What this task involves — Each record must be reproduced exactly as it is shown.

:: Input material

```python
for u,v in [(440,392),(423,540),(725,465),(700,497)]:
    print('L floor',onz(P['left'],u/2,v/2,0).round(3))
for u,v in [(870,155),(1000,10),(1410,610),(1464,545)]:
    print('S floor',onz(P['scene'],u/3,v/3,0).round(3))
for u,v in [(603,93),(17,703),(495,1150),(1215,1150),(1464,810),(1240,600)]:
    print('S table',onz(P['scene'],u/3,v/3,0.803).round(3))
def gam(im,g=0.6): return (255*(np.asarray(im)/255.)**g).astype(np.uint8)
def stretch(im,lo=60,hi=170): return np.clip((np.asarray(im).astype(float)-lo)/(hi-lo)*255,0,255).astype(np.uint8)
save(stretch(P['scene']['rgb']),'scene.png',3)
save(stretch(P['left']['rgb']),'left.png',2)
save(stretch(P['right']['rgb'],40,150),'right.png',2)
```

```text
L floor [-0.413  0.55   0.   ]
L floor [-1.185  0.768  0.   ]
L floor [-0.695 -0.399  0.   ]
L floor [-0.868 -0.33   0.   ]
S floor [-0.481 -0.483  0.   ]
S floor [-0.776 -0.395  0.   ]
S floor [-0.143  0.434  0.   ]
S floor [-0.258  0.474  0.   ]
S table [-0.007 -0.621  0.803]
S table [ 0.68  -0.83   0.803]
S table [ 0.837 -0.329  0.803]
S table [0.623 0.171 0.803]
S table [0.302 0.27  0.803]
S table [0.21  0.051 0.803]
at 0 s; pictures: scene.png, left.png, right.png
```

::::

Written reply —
```python
for u,v in [(440,392),(423,540),(725,465),(700,497)]:
    print('L floor',onz(P['left'],u/2,v/2,0).round(3))
for u,v in [(870,155),(1000,10),(1410,610),(1464,545)]:
    print('S floor',onz(P['scene'],u/3,v/3,0).round(3))
for u,v in [(603,93),(17,703),(495,1150),(1215,1150),(1464,810),(1240,600)]:
    print('S table',onz(P['scene'],u/3,v/3,0.803).round(3))
def gam(im,g=0.6): return (255*(np.asarray(im)/255.)**g).astype(np.uint8)
def stretch(im,lo=60,hi=170): return np.clip((np.asarray(im).astype(float)-lo)/(hi-lo)*255,0,255).astype(np.uint8)
save(stretch(P['scene']['rgb']),'scene.png',3)
save(stretch(P['left']['rgb']),'left.png',2)
save(stretch(P['right']['rgb'],40,150),'right.png',2)
```

```text
L floor [-0.413  0.55   0.   ]
L floor [-1.185  0.768  0.   ]
L floor [-0.695 -0.399  0.   ]
L floor [-0.868 -0.33   0.   ]
S floor [-0.481 -0.483  0.   ]
S floor [-0.776 -0.395  0.   ]
S floor [-0.143  0.434  0.   ]
S floor [-0.258  0.474  0.   ]
S table [-0.007 -0.621  0.803]
S table [ 0.68  -0.83   0.803]
S table [ 0.837 -0.329  0.803]
S table [0.623 0.171 0.803]
S table [0.302 0.27  0.803]
S table [0.21  0.051 0.803]
at 0 s; pictures: scene.png, left.png, right.png
```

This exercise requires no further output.